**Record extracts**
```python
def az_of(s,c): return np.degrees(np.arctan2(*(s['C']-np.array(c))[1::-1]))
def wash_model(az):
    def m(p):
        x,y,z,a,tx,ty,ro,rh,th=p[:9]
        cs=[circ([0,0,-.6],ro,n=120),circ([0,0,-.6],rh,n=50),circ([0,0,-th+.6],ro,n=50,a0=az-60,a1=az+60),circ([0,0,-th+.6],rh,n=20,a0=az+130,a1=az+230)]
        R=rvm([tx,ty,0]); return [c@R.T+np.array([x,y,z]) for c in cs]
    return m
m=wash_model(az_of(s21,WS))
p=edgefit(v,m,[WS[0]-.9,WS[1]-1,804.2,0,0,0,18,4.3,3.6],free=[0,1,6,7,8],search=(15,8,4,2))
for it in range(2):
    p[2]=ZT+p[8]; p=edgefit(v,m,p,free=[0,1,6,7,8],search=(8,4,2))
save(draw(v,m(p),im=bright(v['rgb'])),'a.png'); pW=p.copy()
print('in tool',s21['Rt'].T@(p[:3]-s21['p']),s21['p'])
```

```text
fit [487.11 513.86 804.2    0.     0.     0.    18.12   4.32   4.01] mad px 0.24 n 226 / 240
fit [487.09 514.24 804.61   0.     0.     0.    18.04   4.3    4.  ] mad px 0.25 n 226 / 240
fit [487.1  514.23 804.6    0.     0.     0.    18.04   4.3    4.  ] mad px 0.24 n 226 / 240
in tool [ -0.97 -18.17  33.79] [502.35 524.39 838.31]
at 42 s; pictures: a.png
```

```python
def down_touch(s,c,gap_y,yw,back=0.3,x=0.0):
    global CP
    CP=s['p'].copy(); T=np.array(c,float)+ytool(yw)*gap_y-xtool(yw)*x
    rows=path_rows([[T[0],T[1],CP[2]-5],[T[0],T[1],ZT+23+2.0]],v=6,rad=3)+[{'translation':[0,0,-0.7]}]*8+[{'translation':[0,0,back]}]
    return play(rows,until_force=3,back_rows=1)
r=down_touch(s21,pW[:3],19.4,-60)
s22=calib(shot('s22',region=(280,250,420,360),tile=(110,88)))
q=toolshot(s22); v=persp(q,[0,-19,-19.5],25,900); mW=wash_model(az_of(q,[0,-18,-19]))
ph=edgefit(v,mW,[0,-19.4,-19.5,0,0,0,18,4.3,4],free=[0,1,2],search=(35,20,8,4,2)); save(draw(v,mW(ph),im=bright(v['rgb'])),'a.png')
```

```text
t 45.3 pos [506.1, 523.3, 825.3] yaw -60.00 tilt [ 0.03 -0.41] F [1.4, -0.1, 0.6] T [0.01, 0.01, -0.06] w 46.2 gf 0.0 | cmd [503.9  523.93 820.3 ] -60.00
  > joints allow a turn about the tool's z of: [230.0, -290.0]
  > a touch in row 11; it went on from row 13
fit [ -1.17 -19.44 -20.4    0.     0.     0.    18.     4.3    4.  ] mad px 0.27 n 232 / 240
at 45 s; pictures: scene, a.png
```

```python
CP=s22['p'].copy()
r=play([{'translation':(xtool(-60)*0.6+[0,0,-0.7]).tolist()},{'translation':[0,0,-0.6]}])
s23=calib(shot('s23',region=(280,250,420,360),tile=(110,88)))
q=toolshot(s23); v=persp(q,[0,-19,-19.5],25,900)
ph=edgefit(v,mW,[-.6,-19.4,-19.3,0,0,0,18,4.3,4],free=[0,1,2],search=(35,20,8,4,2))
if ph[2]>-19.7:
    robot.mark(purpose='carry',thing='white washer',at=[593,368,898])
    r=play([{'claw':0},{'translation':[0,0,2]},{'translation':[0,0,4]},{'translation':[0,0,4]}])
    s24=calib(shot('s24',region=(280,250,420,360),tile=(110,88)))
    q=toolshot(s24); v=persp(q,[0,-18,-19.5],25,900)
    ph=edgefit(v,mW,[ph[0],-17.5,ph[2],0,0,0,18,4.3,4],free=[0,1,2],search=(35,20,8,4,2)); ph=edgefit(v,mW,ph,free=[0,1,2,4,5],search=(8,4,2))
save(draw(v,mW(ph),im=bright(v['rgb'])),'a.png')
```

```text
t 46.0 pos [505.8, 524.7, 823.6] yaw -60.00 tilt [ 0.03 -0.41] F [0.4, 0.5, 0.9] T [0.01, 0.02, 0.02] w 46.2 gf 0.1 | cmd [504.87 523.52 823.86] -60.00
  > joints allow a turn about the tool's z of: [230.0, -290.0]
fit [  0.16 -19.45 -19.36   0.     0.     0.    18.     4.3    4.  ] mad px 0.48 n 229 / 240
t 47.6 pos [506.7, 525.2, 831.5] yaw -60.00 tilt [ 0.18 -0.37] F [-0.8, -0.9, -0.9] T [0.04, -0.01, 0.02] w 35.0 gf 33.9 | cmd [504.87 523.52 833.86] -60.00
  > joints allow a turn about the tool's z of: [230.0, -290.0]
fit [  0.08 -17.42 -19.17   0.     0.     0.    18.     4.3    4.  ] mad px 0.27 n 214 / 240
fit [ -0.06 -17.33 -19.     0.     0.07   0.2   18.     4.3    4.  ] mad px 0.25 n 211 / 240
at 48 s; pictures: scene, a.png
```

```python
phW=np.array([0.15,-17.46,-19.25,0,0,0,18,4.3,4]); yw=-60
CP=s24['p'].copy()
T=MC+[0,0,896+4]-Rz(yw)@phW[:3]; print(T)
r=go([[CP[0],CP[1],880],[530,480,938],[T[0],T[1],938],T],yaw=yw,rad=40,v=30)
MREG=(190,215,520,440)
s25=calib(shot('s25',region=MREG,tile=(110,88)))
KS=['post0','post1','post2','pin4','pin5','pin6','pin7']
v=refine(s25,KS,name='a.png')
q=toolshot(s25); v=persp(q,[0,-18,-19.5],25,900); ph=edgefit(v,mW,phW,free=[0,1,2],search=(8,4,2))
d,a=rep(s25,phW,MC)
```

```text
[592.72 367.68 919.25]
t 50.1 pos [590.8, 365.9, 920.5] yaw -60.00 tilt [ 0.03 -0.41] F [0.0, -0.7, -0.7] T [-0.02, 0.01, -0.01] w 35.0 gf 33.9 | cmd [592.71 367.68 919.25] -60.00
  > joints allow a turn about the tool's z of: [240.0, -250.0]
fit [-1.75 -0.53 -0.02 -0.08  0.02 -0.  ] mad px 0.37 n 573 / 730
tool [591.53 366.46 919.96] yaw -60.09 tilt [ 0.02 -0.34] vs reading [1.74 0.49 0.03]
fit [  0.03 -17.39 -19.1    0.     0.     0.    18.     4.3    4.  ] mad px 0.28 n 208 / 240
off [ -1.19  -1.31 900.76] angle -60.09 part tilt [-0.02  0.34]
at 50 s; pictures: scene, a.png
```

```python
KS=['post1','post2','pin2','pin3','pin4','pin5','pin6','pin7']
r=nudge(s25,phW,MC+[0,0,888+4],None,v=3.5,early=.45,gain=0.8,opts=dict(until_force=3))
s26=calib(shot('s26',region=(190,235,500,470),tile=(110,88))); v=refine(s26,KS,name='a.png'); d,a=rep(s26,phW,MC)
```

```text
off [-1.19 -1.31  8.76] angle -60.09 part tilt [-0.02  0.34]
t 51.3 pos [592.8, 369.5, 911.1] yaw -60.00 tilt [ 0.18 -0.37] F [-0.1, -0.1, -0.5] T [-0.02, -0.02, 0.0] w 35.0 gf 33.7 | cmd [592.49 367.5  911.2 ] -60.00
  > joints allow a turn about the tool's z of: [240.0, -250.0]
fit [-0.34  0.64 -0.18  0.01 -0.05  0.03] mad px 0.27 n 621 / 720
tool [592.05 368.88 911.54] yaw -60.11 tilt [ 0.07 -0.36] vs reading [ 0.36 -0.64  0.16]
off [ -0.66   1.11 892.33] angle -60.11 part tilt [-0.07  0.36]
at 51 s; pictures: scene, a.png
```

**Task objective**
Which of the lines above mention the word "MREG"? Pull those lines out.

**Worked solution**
MREG=(190,215,520,440)
s25=calib(shot('s25',region=MREG,tile=(110,88)))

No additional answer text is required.